Same model, different harness became its own mini-story. theo's Claude Code complaint said GPT-5.6 Sol was meaningfully better inside Claude Code than Codex, and thsottiaux's claudex recipe posted a proxy-based alias for running Sol through Claude Code.
The harness axis also explains the smart-router obsession. Yuchenj_UW counted the new routing surface as five recent model launches plus three GPT-5.6 models and five effort levels inside one family.
Usage burn
The launch's roughest operational bug was usage drain. thsottiaux listed four changes after the rollout:
- Inference optimizations passed through to subscriptions, worth about 10% more usage.
- Codex's GPT-5.6 Sol context limit reverted from 372k to 272k after higher-than-intended usage charging.
- Reasoning-effort experiments, called juice values under the hood, were reverted.
- Multi-agent usage in high and xhigh was higher than intended, with fixes planned alongside an auto-review efficiency fix.
theo connected those pieces into one failure mode: long threads filled context windows, subagents inherited that context, Ultra spawned expensive nested subagents, and fast mode could add another multiplier.
The pattern matched community reports. A Reddit user said one Extra High Codex task consumed more than 70% of a five-hour limit in roughly 20 minutes the Reddit usage report.
Integrations and routers
Amp was the cleanest product-side signal: sqs said Amp became about 50% cheaper on average after mostly replacing Opus with GPT-5.6.

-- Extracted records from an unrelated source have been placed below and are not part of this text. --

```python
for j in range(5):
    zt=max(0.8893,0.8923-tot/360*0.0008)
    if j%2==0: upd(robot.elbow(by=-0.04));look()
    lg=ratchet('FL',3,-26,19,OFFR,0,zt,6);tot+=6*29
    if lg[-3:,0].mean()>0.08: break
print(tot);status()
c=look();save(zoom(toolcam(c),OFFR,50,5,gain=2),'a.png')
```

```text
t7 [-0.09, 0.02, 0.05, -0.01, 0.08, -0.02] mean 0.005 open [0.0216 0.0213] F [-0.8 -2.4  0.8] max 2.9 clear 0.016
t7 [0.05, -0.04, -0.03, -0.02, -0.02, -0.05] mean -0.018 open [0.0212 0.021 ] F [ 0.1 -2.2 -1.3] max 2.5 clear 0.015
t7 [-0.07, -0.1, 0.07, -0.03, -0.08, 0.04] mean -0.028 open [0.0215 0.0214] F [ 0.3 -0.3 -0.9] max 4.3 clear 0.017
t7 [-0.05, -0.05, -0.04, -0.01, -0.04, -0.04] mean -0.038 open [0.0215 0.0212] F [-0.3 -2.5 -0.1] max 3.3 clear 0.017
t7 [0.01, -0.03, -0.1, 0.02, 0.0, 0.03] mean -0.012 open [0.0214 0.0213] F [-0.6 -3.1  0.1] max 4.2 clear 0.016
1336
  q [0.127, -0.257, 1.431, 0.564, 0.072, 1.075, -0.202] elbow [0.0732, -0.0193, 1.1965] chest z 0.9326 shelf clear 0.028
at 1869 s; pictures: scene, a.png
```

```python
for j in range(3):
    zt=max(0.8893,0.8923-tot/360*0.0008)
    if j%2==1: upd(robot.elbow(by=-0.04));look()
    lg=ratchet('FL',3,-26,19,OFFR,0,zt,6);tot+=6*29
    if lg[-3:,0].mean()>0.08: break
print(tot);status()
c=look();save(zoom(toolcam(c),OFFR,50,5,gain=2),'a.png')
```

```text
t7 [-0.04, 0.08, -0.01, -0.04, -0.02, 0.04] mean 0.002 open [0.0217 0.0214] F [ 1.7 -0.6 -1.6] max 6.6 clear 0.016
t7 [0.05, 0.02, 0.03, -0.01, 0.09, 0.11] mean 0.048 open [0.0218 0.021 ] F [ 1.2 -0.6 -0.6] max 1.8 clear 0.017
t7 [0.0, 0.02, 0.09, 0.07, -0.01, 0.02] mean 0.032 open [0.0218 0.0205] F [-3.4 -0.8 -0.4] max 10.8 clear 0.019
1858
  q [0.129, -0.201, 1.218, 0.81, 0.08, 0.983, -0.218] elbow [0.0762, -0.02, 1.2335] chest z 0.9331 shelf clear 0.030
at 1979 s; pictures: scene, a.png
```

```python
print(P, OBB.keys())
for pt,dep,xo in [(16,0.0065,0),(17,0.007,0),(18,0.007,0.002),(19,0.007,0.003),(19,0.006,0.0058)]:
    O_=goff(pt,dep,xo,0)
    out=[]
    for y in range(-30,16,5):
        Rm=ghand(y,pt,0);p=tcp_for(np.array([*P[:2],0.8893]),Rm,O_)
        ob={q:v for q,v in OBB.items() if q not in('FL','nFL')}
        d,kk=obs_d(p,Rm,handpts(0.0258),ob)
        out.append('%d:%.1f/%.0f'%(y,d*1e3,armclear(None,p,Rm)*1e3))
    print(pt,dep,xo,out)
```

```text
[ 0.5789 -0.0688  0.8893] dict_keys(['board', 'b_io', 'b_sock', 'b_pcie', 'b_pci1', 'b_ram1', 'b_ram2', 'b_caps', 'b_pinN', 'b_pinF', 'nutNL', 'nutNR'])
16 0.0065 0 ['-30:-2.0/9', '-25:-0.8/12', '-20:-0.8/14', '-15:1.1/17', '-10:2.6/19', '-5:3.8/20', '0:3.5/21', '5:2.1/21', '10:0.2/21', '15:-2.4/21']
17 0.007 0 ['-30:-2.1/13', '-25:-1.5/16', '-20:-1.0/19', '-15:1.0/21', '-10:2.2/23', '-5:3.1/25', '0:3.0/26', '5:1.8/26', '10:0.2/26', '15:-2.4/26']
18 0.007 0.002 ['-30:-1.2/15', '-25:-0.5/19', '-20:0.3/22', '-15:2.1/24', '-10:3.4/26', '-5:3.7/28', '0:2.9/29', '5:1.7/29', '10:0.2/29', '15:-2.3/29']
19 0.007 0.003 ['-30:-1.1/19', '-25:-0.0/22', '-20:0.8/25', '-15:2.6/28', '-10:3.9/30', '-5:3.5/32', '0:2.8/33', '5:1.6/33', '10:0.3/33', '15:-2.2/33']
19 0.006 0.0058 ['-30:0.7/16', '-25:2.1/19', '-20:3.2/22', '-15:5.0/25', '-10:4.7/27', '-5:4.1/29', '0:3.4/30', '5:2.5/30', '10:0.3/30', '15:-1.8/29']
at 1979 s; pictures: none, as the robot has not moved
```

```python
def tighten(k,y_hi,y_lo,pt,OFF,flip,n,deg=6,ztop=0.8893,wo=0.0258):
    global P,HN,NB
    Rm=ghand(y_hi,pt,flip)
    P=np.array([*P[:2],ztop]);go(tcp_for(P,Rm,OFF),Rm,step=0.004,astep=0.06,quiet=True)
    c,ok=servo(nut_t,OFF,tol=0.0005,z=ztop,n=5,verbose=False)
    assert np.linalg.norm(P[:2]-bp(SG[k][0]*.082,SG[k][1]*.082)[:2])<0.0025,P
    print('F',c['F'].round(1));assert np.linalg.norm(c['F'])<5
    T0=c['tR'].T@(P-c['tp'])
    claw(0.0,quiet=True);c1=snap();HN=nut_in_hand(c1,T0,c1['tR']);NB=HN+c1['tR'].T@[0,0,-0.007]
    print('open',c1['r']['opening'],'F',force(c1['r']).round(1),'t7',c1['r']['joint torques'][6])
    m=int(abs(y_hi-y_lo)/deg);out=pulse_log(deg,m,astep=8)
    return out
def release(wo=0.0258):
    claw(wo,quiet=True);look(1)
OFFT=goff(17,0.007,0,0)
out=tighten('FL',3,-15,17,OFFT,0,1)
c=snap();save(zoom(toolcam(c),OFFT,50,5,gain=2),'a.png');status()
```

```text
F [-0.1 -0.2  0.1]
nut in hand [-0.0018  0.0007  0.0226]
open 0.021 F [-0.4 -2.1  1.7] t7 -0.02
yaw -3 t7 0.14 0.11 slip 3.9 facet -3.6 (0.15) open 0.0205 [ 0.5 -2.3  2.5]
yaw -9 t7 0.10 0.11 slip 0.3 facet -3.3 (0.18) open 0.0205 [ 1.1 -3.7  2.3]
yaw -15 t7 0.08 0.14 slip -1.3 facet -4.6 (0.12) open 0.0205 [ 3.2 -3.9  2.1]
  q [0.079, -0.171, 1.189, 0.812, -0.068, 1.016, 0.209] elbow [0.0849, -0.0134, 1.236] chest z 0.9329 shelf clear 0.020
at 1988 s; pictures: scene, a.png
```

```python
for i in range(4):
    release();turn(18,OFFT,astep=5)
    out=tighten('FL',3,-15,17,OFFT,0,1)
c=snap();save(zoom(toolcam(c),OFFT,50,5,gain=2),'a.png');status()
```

Amp's differentiators were model routing and agent infrastructure, not just raw model access: agent modes could tap Fable and other models, Orbs ran agents remotely, and the plugin API exposed deeper customization than Codex.
Capy also added GPT-5.6 Sol, Terra, and Luna with Codex subscription support, with Capy's launch post saying Sol nearly matched Fable 5 in its internal evaluations at a fraction of the cost.